Since the NHL hit the pause button 26 days ago, the Golden Knights have conducted two pieces of business. Well, technically the Henderson Blank Blanks conducted the business, but you get my point.

Both moves involved the signing of undrafted free agent defensemen to AHL contracts.

First, the Golden Knights announced the addition of Jake McLaughlin from UMass Amherst. McLaughlin played four years in the NCAA improving in +/- and capping out at 14 points in 34 games this season.

McLaughlin is a 6’2″, 190 pound, left-handed stay-at-home defenseman. He led his team in blocks two of his four seasons. UMass was an impressive 10-1-1 when McLaughlin scored at least one point. He attended 2018 Development Camp with the Chicago Blackhawks.

McLaughlin reportedly received offers from multiple AHL teams before selected Vegas (or really Henderson). Speaking on a recent podcast, he detailed the moment he learned Vegas was interested.

I was with my cousins in a car.
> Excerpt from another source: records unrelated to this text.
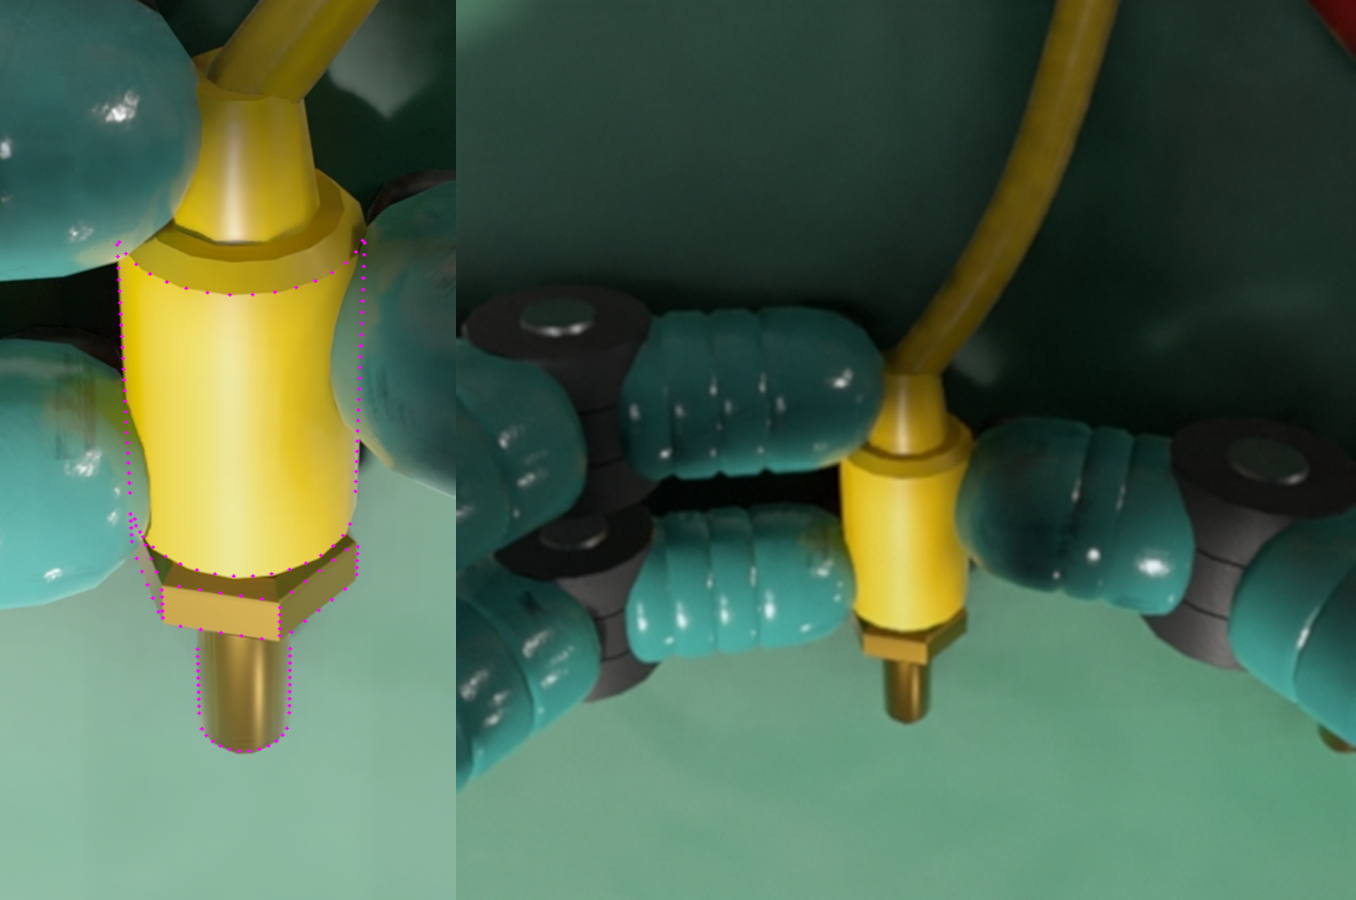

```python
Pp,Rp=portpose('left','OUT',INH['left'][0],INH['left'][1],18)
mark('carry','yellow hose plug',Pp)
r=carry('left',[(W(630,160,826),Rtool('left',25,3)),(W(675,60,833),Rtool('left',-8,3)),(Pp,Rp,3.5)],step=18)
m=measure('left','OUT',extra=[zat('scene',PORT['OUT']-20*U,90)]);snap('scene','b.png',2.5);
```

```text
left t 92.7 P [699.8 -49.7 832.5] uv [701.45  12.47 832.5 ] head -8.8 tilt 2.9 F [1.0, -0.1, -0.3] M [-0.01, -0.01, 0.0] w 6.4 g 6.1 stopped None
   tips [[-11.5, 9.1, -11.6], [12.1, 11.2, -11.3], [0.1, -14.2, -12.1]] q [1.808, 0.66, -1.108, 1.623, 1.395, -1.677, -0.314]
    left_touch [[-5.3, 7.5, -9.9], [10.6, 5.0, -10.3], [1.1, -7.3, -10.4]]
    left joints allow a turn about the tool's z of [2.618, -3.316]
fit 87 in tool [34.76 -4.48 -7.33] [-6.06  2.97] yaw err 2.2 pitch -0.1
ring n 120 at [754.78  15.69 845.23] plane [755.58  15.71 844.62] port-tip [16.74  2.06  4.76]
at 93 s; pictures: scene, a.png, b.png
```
I get this call from a random number; Las Vegas. And I’m like, ‘what the hell?’ So I answer it and he says, ‘you know who this is?’ (I said,) ‘No.’ He said his name, he said I’m blah blah blah from the Vegas Golden Knights. And I’m like oh shit this is legit. So I talked to the guy and he made his pitch to me. He said there’s going to be opportunity with this new team and we really like you. So I was on the phone with him for 15-20 minutes. –Jake McLaughlin to Moousecast Podcast

**It was probably Mike Levine, director of amateur free agents, that called him.**

A few days later he signed. McLaughlin says George McPhee called him after he signed. They told him Development Camp is scheduled for late June but it’s hard to tell if that will happen or not.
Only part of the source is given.